Course Content (Body of knowledge) -
  1. Mathematical Tools of Classical and Quantum Information
    1. Review of real and complex vector spaces
    2. 2-D Hilbert space
    3. Hermitian and Positive operators
    4. Polar and singular-value decomposition
    5. Eigenvectors and eigenvalues
    6. Adjoint operators
    7. Tensor product spaces
  2. Classical Computation Complexity
    1. Big-O, Omega and Theta time complexity
    2. Polynomial growth
    3. Exponential and logarithmic growth
    4. Turing Machines and the halting problem
    5. Circuits
    6. Reduction of algorithms to circuits
  3. Traditional Quantum Theory and 2-D Quantum Computing Review
    1. Review of traditional quantum mechanics axioms
    2. Spin-1/2 Hilbert Space and Bloch sphere representation
    3. Qubits and logic gates
    4. Unitary evolution of qubits
    5. One- and Two-Qubit circuits
    6. Separable and mixed bipartite states
  4. Quantum Mechanics of Non-Orthogonal Measurements
    1. Mixed states vs. pure states
    2. The general measurement operator formulation of quantum mechanics
    3. Positive operator valued measures (POVMs)

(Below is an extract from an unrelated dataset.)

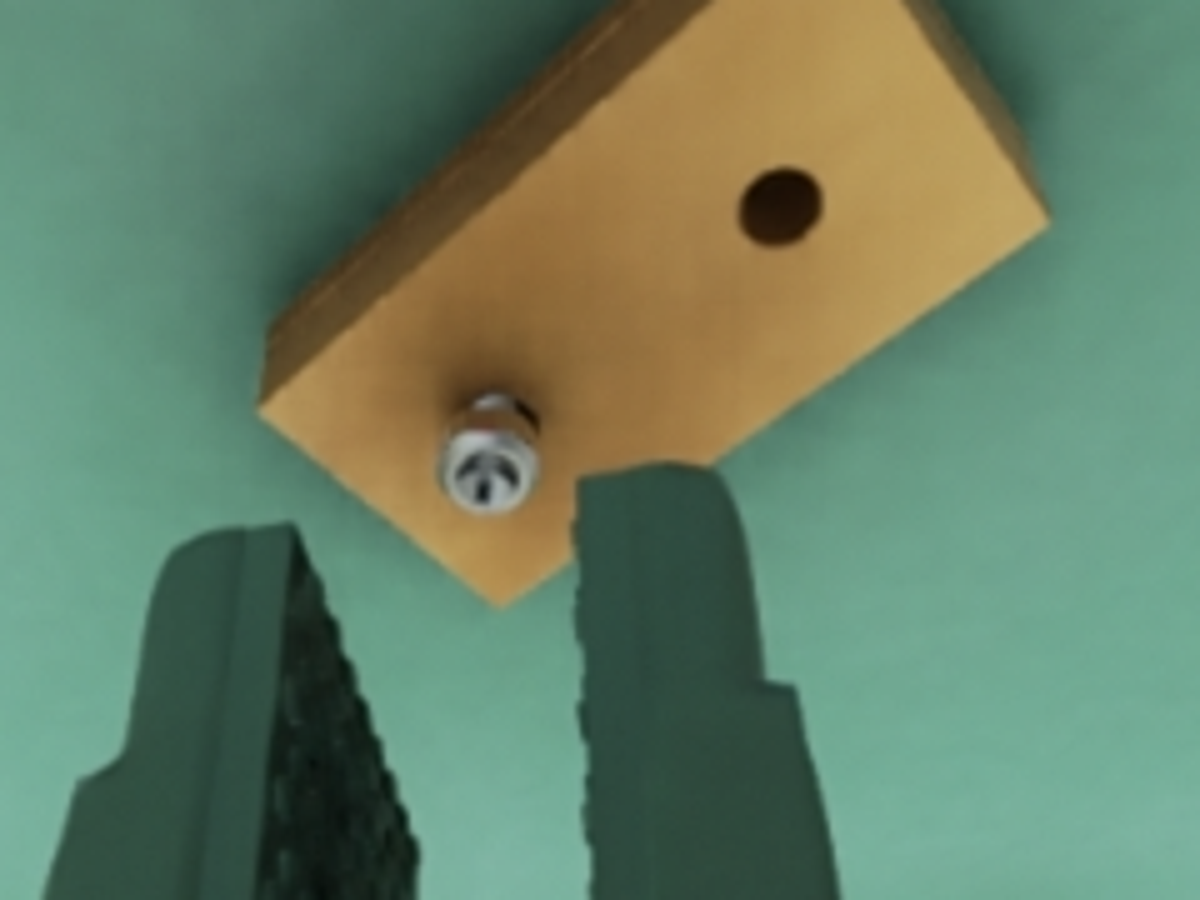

    4. Unitary time evolution of states
    5. Convexity and distinct realizations of density operators
  5. Tensor Purifications 1
    1. Neumark construction
    2. The Partial Trace
    3. Neumark-based tensor purification
    4. Easy tensor purification
  6. Tensor Purifications 2
    1. Schmidt representation and the Schmidt number
    2. The GHJW Theorem
    3. Using GHJW in easy-tensor purifications
    4. Superoperators
    5. Kraus representations of superoperators
  7. The Environment and Quantum Noise Models
    1. Depolarizing channel
    2. Phase-damping channel
    3. Amplitude-damping channel
    4. The Master Equation
  8. Quantum Search Algorithms
    1. The Oracle
    2. Geometric visualization
    3. Grover Iteration
    4. Performance
  9. Saving Space in Irreversible Gate Simulation
    1. Reversibility of Toffoli gate
    2. Scratch pad memory growth
    3. Reversal of circuits
    4. Performance gain
  10. Survey of Current Speed-up Advantage of Quantum Algorithms

Methods of Evaluation -
  1. Tests and quizzes
  2. Written assignments which include algorithms, mathematical derivations, logical circuits, and essay questions.
  3. Final examination
Representative Text(s) -
Nielsen, M. and Chuang, I.: Quantum Computation and Quantum Information, Cambridge University Press, 2010.

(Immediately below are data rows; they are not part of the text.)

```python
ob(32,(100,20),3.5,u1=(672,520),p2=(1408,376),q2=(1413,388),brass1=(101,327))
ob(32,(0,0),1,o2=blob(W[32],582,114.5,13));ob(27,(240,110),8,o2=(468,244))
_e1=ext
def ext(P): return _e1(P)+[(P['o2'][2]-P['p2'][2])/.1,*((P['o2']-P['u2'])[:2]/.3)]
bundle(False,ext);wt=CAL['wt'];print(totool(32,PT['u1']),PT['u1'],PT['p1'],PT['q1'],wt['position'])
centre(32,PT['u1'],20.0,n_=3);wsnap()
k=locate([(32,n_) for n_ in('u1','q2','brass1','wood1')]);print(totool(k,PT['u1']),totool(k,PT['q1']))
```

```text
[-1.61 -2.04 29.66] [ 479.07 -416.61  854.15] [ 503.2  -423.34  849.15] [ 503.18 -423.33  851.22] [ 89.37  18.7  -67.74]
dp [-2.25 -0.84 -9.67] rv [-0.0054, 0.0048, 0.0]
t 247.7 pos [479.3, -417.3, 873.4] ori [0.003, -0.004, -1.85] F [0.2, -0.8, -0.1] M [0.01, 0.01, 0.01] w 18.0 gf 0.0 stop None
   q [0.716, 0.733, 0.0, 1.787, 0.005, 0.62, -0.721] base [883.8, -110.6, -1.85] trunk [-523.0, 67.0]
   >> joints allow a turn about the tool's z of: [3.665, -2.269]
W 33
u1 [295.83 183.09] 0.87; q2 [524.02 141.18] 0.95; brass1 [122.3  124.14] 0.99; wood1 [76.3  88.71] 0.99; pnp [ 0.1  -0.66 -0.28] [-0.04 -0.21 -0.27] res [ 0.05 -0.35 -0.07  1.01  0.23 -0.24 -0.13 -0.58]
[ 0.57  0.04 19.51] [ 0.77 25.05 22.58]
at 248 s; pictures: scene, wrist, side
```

Kaye, P., Laflamme, R. and Mosca, M.: An Introduction to Quantum Computing, Oxford University Press, 2007

Disciplines -
Computer Science
Method of Instruction -
  1. Lectures which include mathematical foundations, theoretical motivation and coding implementation of quantum mechanical algorithms.
  2. Detailed review of assignments which includes model solutions and specific comments on the student submissions.
  3. In person or on-line discussion which engages students and instructor in an ongoing dialog pertaining to all aspects of designing, implementing and analyzing programs.
  4. When course is taught fully on-line:
    1. Instructor-authored lecture materials, handouts, syllabus, assignments, tests, and other relevant course material will be delivered through a college hosted course management system or other department-approved Internet environment.
    2. Additional instructional guidelines for this course are listed in the attached addendum of CS department on-line practices.

Lab Content -
Not applicable.
Types and/or Examples of Required Reading, Writing and Outside of Class Assignments -
  1. Reading
    1. Textbook assigned reading averaging 30 pages per week.
    2. Reading the supplied handouts and modules averaging 10 pages per week.
    3. Reading on-line resources as directed by instructor though links pertinent to programming.
    4. Reading library and reference material directed by instructor through course handouts.
  2. Writing
    1. Writing technical prose documentation that supports and describes the programs that are submitted for grades.